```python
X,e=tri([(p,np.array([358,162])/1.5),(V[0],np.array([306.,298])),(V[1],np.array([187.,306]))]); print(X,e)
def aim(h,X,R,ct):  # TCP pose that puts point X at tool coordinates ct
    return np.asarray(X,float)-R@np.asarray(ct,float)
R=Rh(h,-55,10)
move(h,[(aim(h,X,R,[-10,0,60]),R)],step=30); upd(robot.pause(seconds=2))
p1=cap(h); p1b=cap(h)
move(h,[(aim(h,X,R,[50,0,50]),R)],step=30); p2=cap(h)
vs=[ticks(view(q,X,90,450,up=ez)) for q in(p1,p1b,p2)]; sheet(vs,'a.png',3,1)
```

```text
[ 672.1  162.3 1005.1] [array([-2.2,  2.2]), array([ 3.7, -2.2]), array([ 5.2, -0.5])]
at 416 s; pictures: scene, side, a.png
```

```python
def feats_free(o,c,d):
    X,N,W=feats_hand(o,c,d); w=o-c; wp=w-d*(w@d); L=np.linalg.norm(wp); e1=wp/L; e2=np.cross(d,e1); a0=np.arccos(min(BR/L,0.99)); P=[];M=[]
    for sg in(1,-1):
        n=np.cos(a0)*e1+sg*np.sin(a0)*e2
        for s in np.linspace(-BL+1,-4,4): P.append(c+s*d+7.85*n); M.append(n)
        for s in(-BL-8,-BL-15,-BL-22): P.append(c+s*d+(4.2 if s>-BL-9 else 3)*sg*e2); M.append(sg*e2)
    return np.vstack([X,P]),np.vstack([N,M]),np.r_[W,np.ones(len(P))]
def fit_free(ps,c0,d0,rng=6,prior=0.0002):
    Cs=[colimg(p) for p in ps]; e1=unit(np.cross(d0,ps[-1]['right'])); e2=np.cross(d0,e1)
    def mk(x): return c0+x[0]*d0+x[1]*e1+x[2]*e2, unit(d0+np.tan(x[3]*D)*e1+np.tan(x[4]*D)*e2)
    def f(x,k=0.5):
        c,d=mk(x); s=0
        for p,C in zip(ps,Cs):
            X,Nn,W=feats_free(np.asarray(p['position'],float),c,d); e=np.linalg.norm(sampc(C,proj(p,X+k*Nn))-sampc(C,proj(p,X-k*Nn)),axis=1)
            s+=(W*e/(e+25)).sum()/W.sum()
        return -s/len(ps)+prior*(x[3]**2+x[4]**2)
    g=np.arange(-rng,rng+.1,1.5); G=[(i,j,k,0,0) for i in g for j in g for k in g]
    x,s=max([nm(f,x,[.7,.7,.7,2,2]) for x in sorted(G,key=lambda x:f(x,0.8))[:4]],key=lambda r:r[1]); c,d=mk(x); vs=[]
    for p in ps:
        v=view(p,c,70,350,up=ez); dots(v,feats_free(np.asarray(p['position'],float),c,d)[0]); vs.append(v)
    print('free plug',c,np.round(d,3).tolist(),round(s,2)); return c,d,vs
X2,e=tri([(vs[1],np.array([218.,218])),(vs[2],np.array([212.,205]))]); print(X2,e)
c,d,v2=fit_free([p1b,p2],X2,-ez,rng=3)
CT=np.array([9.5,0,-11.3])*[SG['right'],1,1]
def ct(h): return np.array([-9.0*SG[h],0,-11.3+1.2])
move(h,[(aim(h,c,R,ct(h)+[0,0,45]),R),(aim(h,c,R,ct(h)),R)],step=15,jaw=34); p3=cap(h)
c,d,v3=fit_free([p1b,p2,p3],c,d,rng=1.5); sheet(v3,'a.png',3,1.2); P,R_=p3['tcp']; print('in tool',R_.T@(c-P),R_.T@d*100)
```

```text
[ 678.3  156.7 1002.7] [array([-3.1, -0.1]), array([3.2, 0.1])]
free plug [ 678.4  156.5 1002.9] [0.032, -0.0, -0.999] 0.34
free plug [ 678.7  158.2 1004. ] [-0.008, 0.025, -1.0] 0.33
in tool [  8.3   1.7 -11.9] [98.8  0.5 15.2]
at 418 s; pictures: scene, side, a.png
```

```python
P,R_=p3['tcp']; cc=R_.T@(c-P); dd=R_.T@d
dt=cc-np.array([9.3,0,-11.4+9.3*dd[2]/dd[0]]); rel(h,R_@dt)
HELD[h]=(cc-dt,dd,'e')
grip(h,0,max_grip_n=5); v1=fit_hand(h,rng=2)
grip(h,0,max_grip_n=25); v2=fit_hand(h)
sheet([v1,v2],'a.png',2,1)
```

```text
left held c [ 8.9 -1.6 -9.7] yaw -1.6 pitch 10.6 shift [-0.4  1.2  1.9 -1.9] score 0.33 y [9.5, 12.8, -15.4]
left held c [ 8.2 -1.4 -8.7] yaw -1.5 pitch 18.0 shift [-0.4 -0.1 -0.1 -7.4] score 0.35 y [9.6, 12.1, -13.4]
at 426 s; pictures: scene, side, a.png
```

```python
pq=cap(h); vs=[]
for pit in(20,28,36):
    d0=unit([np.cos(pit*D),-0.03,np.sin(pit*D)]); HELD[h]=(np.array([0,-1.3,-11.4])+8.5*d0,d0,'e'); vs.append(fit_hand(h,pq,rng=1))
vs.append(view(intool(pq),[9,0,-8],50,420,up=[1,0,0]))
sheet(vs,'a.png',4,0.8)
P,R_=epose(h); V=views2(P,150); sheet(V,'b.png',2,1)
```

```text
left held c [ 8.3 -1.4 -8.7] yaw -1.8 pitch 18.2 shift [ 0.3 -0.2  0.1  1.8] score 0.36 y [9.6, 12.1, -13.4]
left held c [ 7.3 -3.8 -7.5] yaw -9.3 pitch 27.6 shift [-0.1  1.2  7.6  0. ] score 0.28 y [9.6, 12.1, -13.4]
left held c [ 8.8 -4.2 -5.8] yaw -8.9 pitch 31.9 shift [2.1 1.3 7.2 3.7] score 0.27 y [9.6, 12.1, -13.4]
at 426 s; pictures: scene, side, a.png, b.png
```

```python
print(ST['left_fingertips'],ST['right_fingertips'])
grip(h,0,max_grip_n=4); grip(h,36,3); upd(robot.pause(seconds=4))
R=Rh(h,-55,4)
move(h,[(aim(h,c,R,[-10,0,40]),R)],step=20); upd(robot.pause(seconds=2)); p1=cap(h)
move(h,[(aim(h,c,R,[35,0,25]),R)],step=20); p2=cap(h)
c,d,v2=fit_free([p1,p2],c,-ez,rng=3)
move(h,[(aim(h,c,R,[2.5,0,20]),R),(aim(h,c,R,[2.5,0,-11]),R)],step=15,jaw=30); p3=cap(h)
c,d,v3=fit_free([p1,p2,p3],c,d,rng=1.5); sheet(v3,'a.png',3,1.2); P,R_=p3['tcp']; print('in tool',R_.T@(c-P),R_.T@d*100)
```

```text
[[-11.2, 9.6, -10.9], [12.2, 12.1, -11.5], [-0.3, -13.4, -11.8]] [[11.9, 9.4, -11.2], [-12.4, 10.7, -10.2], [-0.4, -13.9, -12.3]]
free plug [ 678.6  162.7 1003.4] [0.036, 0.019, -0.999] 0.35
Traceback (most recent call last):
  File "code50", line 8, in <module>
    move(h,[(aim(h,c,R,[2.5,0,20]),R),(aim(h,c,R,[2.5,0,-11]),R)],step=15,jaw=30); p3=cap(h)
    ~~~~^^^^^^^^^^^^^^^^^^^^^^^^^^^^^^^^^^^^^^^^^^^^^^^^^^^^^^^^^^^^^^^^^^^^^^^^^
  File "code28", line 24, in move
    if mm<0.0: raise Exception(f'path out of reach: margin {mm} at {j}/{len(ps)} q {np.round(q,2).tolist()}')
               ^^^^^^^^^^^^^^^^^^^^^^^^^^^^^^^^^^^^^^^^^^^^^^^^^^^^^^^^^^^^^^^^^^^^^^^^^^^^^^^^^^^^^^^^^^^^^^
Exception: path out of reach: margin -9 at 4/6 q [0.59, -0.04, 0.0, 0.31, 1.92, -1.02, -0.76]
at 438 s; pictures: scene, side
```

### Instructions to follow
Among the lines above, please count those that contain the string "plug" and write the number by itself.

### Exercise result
4